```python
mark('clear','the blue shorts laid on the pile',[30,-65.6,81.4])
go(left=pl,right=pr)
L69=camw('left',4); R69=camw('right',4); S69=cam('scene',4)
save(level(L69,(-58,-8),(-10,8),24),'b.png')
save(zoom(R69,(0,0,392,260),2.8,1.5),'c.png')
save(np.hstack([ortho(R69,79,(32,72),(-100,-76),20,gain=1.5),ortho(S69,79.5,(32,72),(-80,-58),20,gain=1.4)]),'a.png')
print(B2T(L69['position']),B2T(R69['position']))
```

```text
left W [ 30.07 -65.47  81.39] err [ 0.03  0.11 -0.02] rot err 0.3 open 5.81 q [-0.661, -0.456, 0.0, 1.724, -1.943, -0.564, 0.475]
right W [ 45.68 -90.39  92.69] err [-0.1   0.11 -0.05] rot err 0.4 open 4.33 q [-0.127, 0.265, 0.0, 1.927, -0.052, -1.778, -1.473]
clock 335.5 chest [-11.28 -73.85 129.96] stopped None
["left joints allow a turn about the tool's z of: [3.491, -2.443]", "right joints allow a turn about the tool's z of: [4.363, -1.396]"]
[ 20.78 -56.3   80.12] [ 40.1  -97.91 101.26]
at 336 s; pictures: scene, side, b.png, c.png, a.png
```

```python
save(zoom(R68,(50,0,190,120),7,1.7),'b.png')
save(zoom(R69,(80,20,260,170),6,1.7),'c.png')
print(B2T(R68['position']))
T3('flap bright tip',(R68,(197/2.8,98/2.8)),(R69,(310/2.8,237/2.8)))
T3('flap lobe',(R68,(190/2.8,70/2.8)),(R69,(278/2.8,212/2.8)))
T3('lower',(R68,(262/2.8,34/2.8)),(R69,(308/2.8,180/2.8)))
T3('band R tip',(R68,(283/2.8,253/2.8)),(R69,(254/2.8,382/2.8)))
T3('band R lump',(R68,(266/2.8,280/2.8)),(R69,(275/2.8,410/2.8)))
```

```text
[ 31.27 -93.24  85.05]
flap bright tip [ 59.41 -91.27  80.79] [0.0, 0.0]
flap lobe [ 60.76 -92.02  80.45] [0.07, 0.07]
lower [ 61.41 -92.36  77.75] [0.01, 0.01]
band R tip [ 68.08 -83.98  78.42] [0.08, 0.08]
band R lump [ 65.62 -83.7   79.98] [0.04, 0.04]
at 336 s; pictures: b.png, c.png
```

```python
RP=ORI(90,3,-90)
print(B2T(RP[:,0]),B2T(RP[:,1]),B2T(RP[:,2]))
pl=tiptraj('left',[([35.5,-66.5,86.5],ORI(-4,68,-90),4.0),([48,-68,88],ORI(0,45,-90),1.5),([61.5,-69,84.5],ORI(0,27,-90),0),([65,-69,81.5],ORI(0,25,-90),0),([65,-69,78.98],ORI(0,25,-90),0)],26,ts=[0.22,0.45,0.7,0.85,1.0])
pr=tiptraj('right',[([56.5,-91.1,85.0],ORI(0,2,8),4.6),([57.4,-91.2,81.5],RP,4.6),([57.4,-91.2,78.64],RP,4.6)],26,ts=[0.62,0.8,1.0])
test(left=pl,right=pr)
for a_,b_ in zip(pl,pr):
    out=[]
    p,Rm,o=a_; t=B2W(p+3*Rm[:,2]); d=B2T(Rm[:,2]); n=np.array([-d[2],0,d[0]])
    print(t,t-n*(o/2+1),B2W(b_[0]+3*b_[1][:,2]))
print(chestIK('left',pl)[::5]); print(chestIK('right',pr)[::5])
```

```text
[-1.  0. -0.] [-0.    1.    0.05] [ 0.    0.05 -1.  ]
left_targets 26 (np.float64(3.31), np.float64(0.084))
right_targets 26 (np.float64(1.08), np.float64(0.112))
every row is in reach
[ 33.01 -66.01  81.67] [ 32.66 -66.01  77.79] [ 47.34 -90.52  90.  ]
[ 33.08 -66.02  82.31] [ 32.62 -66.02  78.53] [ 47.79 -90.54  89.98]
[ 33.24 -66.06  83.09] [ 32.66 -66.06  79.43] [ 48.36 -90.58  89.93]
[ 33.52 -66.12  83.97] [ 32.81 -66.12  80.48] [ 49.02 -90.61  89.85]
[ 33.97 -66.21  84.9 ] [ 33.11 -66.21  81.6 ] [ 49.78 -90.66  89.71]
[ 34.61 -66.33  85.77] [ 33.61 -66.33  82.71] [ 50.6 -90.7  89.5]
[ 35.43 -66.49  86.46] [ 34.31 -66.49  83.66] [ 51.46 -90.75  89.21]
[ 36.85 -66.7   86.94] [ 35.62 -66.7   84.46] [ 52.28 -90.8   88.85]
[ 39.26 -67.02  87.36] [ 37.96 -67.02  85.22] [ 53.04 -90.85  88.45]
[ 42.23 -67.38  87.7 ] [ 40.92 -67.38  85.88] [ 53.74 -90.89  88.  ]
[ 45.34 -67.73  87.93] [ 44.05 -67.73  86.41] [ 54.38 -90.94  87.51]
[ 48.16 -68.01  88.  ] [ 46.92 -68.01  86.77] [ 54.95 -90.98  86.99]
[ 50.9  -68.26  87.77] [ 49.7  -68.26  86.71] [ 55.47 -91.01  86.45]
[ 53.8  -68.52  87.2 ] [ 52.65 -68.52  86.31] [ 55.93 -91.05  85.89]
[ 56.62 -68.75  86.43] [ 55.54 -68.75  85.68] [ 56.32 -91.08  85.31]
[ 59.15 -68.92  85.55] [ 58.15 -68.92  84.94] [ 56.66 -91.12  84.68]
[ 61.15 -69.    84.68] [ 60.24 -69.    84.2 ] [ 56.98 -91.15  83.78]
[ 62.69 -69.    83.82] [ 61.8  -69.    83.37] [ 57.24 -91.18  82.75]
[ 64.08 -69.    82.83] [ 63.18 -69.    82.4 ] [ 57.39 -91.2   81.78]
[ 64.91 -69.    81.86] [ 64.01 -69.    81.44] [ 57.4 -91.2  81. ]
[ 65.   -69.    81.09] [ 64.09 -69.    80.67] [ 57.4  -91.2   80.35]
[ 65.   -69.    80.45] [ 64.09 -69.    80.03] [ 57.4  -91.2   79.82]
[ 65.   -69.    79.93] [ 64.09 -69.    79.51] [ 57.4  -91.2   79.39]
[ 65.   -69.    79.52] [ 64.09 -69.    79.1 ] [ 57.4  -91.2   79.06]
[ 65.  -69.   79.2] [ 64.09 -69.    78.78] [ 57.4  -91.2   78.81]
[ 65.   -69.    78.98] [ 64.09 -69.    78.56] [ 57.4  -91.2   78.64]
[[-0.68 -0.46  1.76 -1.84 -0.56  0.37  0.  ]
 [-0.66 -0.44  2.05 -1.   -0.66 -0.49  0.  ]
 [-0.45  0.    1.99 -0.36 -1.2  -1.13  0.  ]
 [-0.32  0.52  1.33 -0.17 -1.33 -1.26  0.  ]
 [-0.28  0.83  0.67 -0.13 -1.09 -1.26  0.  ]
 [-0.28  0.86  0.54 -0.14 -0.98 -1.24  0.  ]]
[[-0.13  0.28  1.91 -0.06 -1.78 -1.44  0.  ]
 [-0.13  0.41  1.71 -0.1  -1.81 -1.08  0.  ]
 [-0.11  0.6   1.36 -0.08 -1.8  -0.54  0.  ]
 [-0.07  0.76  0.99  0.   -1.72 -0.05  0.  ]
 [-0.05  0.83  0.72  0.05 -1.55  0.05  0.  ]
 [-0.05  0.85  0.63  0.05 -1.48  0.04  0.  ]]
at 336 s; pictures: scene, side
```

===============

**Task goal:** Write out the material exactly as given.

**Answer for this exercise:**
```python
mark('clear','the blue shorts laid on the pile',[30,-65.6,81.4])
go(left=pl,right=pr)
L69=camw('left',4); R69=camw('right',4); S69=cam('scene',4)
save(level(L69,(-58,-8),(-10,8),24),'b.png')
save(zoom(R69,(0,0,392,260),2.8,1.5),'c.png')
save(np.hstack([ortho(R69,79,(32,72),(-100,-76),20,gain=1.5),ortho(S69,79.5,(32,72),(-80,-58),20,gain=1.4)]),'a.png')
print(B2T(L69['position']),B2T(R69['position']))
```

```text
left W [ 30.07 -65.47  81.39] err [ 0.03  0.11 -0.02] rot err 0.3 open 5.81 q [-0.661, -0.456, 0.0, 1.724, -1.943, -0.564, 0.475]
right W [ 45.68 -90.39  92.69] err [-0.1   0.11 -0.05] rot err 0.4 open 4.33 q [-0.127, 0.265, 0.0, 1.927, -0.052, -1.778, -1.473]
clock 335.5 chest [-11.28 -73.85 129.96] stopped None
["left joints allow a turn about the tool's z of: [3.491, -2.443]", "right joints allow a turn about the tool's z of: [4.363, -1.396]"]
[ 20.78 -56.3   80.12] [ 40.1  -97.91 101.26]
at 336 s; pictures: scene, side, b.png, c.png, a.png
```

```python
save(zoom(R68,(50,0,190,120),7,1.7),'b.png')
save(zoom(R69,(80,20,260,170),6,1.7),'c.png')
print(B2T(R68['position']))
T3('flap bright tip',(R68,(197/2.8,98/2.8)),(R69,(310/2.8,237/2.8)))
T3('flap lobe',(R68,(190/2.8,70/2.8)),(R69,(278/2.8,212/2.8)))
T3('lower',(R68,(262/2.8,34/2.8)),(R69,(308/2.8,180/2.8)))
T3('band R tip',(R68,(283/2.8,253/2.8)),(R69,(254/2.8,382/2.8)))
T3('band R lump',(R68,(266/2.8,280/2.8)),(R69,(275/2.8,410/2.8)))
```

```text
[ 31.27 -93.24  85.05]
flap bright tip [ 59.41 -91.27  80.79] [0.0, 0.0]
flap lobe [ 60.76 -92.02  80.45] [0.07, 0.07]
lower [ 61.41 -92.36  77.75] [0.01, 0.01]
band R tip [ 68.08 -83.98  78.42] [0.08, 0.08]
band R lump [ 65.62 -83.7   79.98] [0.04, 0.04]
at 336 s; pictures: b.png, c.png
```

```python
RP=ORI(90,3,-90)
print(B2T(RP[:,0]),B2T(RP[:,1]),B2T(RP[:,2]))
pl=tiptraj('left',[([35.5,-66.5,86.5],ORI(-4,68,-90),4.0),([48,-68,88],ORI(0,45,-90),1.5),([61.5,-69,84.5],ORI(0,27,-90),0),([65,-69,81.5],ORI(0,25,-90),0),([65,-69,78.98],ORI(0,25,-90),0)],26,ts=[0.22,0.45,0.7,0.85,1.0])
pr=tiptraj('right',[([56.5,-91.1,85.0],ORI(0,2,8),4.6),([57.4,-91.2,81.5],RP,4.6),([57.4,-91.2,78.64],RP,4.6)],26,ts=[0.62,0.8,1.0])
test(left=pl,right=pr)
for a_,b_ in zip(pl,pr):
    out=[]
    p,Rm,o=a_; t=B2W(p+3*Rm[:,2]); d=B2T(Rm[:,2]); n=np.array([-d[2],0,d[0]])
    print(t,t-n*(o/2+1),B2W(b_[0]+3*b_[1][:,2]))
print(chestIK('left',pl)[::5]); print(chestIK('right',pr)[::5])
```

```text
[-1.  0. -0.] [-0.    1.    0.05] [ 0.    0.05 -1.  ]
left_targets 26 (np.float64(3.31), np.float64(0.084))
right_targets 26 (np.float64(1.08), np.float64(0.112))
every row is in reach
[ 33.01 -66.01  81.67] [ 32.66 -66.01  77.79] [ 47.34 -90.52  90.  ]
[ 33.08 -66.02  82.31] [ 32.62 -66.02  78.53] [ 47.79 -90.54  89.98]
[ 33.24 -66.06  83.09] [ 32.66 -66.06  79.43] [ 48.36 -90.58  89.93]
[ 33.52 -66.12  83.97] [ 32.81 -66.12  80.48] [ 49.02 -90.61  89.85]
[ 33.97 -66.21  84.9 ] [ 33.11 -66.21  81.6 ] [ 49.78 -90.66  89.71]
[ 34.61 -66.33  85.77] [ 33.61 -66.33  82.71] [ 50.6 -90.7  89.5]
[ 35.43 -66.49  86.46] [ 34.31 -66.49  83.66] [ 51.46 -90.75  89.21]
[ 36.85 -66.7   86.94] [ 35.62 -66.7   84.46] [ 52.28 -90.8   88.85]
[ 39.26 -67.02  87.36] [ 37.96 -67.02  85.22] [ 53.04 -90.85  88.45]
[ 42.23 -67.38  87.7 ] [ 40.92 -67.38  85.88] [ 53.74 -90.89  88.  ]
[ 45.34 -67.73  87.93] [ 44.05 -67.73  86.41] [ 54.38 -90.94  87.51]
[ 48.16 -68.01  88.  ] [ 46.92 -68.01  86.77] [ 54.95 -90.98  86.99]
[ 50.9  -68.26  87.77] [ 49.7  -68.26  86.71] [ 55.47 -91.01  86.45]
[ 53.8  -68.52  87.2 ] [ 52.65 -68.52  86.31] [ 55.93 -91.05  85.89]
[ 56.62 -68.75  86.43] [ 55.54 -68.75  85.68] [ 56.32 -91.08  85.31]
[ 59.15 -68.92  85.55] [ 58.15 -68.92  84.94] [ 56.66 -91.12  84.68]
[ 61.15 -69.    84.68] [ 60.24 -69.    84.2 ] [ 56.98 -91.15  83.78]
[ 62.69 -69.    83.82] [ 61.8  -69.    83.37] [ 57.24 -91.18  82.75]
[ 64.08 -69.    82.83] [ 63.18 -69.    82.4 ] [ 57.39 -91.2   81.78]
[ 64.91 -69.    81.86] [ 64.01 -69.    81.44] [ 57.4 -91.2  81. ]
[ 65.   -69.    81.09] [ 64.09 -69.    80.67] [ 57.4  -91.2   80.35]
[ 65.   -69.    80.45] [ 64.09 -69.    80.03] [ 57.4  -91.2   79.82]
[ 65.   -69.    79.93] [ 64.09 -69.    79.51] [ 57.4  -91.2   79.39]
[ 65.   -69.    79.52] [ 64.09 -69.    79.1 ] [ 57.4  -91.2   79.06]
[ 65.  -69.   79.2] [ 64.09 -69.    78.78] [ 57.4  -91.2   78.81]
[ 65.   -69.    78.98] [ 64.09 -69.    78.56] [ 57.4  -91.2   78.64]
[[-0.68 -0.46  1.76 -1.84 -0.56  0.37  0.  ]
 [-0.66 -0.44  2.05 -1.   -0.66 -0.49  0.  ]
 [-0.45  0.    1.99 -0.36 -1.2  -1.13  0.  ]
 [-0.32  0.52  1.33 -0.17 -1.33 -1.26  0.  ]
 [-0.28  0.83  0.67 -0.13 -1.09 -1.26  0.  ]
 [-0.28  0.86  0.54 -0.14 -0.98 -1.24  0.  ]]
[[-0.13  0.28  1.91 -0.06 -1.78 -1.44  0.  ]
 [-0.13  0.41  1.71 -0.1  -1.81 -1.08  0.  ]
 [-0.11  0.6   1.36 -0.08 -1.8  -0.54  0.  ]
 [-0.07  0.76  0.99  0.   -1.72 -0.05  0.  ]
 [-0.05  0.83  0.72  0.05 -1.55  0.05  0.  ]
 [-0.05  0.85  0.63  0.05 -1.48  0.04  0.  ]]
at 336 s; pictures: scene, side
```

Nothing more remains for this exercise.